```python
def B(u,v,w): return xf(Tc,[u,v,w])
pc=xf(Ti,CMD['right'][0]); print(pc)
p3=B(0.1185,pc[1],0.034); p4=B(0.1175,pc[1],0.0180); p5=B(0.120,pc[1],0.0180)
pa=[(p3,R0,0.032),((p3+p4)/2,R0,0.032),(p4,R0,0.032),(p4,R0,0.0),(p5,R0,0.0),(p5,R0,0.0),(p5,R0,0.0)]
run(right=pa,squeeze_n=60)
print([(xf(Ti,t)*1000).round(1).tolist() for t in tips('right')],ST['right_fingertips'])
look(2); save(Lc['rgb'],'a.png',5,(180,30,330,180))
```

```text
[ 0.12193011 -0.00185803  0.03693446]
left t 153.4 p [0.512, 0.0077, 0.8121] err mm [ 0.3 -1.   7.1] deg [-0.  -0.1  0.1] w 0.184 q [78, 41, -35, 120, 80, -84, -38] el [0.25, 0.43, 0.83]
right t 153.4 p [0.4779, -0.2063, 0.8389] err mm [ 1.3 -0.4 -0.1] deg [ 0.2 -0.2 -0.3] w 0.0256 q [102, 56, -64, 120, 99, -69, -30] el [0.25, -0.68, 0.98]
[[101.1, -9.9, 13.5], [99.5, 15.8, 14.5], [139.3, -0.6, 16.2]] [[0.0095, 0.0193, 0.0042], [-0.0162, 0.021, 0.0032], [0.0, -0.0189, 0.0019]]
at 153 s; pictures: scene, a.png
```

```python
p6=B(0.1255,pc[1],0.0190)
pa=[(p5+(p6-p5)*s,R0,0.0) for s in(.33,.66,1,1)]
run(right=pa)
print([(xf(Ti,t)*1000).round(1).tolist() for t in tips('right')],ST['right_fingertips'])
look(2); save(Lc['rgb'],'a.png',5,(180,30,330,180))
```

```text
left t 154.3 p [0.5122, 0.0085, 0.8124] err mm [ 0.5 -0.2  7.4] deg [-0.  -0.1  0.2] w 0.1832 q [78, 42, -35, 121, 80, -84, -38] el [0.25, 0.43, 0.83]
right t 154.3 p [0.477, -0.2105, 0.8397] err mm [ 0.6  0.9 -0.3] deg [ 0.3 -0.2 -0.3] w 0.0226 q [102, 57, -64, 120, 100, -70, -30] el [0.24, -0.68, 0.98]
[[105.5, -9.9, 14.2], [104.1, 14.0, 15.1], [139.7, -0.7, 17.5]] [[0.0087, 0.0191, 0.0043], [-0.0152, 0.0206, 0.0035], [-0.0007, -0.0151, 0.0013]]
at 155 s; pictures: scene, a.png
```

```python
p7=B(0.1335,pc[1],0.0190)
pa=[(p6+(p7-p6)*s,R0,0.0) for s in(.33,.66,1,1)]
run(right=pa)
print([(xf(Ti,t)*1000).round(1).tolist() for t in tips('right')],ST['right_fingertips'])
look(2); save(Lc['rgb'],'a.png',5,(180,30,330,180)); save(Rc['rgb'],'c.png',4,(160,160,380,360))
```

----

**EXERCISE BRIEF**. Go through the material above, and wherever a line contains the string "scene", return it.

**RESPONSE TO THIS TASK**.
at 153 s; pictures: scene, a.png
at 155 s; pictures: scene, a.png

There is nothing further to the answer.